İlişkilerde bilhassa bayanlar, karşı tarafı “zamanla değiştirebileceğine” dair gerçek dışı bir beklenti içerisine girer. Bu niyet, “gördüğün şey, alacağın şeydir” unsurunu göz arkası eder. Bir kişiyi değiştirmeye çalışmak alakada dengesizliğe neden olur; bir taraf ebeveyn rolüne bürünürken, öteki taraf çocuk pozisyonuna düşer. Ayrıyeten, başta küçük üzere görünen sorunlar vakitle büyür ve bağda önemli meselelere yol açar.

İlişkinin başında karşı tarafın olumsuz tarafları çoklukla görmezden gelinir. “Aşk” haliyle birlikte salgılanan endorfinler, kişiyi adeta sarhoş eder ve gerçekleri algılamasını zorlaştırır.
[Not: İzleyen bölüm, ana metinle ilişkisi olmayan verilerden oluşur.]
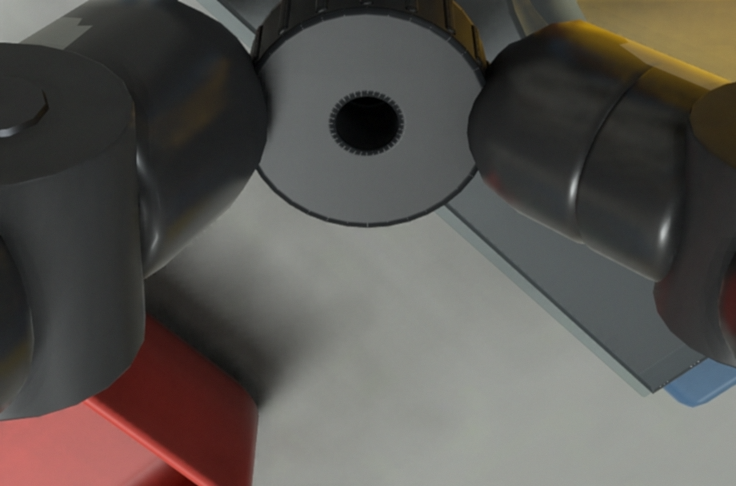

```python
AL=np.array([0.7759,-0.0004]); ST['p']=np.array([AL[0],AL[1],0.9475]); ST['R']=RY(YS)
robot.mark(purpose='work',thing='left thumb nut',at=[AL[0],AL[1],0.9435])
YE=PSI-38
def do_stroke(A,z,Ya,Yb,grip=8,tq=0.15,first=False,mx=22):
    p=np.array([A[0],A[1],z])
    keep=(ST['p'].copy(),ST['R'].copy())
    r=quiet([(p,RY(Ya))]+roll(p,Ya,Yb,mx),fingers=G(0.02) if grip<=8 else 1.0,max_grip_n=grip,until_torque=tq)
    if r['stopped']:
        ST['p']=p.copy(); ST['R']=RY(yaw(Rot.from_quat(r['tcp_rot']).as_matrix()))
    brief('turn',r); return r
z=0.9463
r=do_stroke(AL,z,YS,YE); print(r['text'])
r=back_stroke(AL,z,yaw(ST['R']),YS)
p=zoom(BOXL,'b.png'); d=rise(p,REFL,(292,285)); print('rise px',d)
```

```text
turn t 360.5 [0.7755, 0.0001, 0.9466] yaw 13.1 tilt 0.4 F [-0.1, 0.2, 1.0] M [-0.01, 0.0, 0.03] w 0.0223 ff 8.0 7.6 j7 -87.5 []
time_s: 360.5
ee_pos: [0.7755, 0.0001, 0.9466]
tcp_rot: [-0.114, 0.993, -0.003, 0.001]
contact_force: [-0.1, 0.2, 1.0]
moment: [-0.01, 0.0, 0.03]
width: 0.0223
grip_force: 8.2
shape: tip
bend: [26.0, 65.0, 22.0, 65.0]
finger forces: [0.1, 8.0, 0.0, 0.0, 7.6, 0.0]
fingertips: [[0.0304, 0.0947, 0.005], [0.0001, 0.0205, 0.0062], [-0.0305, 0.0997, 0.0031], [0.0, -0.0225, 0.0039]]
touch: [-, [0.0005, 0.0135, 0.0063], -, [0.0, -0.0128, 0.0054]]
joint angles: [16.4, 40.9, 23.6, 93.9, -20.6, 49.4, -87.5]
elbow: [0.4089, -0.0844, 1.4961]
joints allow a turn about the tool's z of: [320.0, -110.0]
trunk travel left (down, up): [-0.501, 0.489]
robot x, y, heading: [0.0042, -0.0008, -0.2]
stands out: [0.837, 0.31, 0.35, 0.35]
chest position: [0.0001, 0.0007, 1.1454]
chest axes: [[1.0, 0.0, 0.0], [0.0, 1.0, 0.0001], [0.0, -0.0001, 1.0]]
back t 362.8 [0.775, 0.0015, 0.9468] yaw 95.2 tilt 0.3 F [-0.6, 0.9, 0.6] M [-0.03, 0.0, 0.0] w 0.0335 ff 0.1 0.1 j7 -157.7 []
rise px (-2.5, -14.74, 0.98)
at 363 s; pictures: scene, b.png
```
Etraftan gelen ikazlar dahi dikkate alınmaz. Fakat sonrasında yaşanan hayal kırıklıkları, alakanın başında “görmezden gelinen” ihtar işaretlerinin kaçınılmaz sonucudur.

İnsanlar şuurlu ya da bilinçsiz olarak tanıdık olanı seçme eğilimindedir. Zorlayıcı şahıslarla ilgi kurmak, geçmişte çözülmemiş meseleleri “şimdi çözme” güdüsüyle gelişir. Lakin bu atak ekseriyetle başarısız olur zira kişi, farklı bir vücutta birebir sorunu taşıyan bireyi seçmiştir.

DÜŞÜK ÖZSAYGI VE DEĞERSİZLİK HİSSİ

Birçok kişi, hak ettiğinden daha azına razı olur zira kendisini bedelli olarak tanımlamaz. Geçmişte yetersiz hissettirilmiş bireyler, “Daha güzelini hak etmiyorum” niyetiyle berbat bağlantılarda kalabilir. Kimileri ise karşısındaki kişiyi “kaybeden” olduğunu düşünerek daha düzgün hissetmeye çalışır. Asıl sorun ise, “Ben güzel biriyim ve yanımda olmak isteyen kişi de buna nazaran davranmalı” diyememektir.

YALNIZ KALMA KORKUSU

Yalnız kalmaktan korkan şahıslar, sadece bir bağlantıda olmak için yanlış beşerlerle birliktelik kurabilir. Aileden kopmadan çabucak evliliğe geçmek, kişinin yalnızlıkla baş etme marifetini geliştirmesini maniler. Bu da sıhhatsiz münasebetlere bağımlılığı artırır.

e9BSC7Adgk gLtXo3if1Qw

İlişkilerde hudut koymak, gerektiğinde “hayır” diyebilmek sağlıklı bir sevginin göstergesidir. Fakat birçok kişi, karşısındakini üzmemek ismine kendinden ödün verir. Bu durum, vakitle tükenmişlik ve tatminsizlik yaratır. Sağlıklı ilgiler, net sonlar ve açık bağlantı üzerine konseyidir.

DEĞİŞİM İÇİN KENDİNE VAKİT TANI

Yanlış bağlantılardan kurtulmak ve gerçek kişiyi seçmek için en değerli adım: yavaşlamak.

İlişkilerin sağlıklı bir formda gelişebilmesi için vakte gereksinim vardır. Karşı tarafı hakikaten tanımak ve kendi duygusal muhtaçlıklarının farkına varmak bu sürecin temelidir. Çabukla alınan kararlar, süratli başlayan alakalar ve “Bu sefer her şey farklı olacak” umudu, birden fazla vakit benzeri hayal kırıklıklarıyla sonuçlanır. Meğer farkındalıkla ve şuurlu bir halde hareket etmek, hem kendimize hem de karşımızdakine karşı daha adil ve istikrarlı davranmamıza yardımcı olur.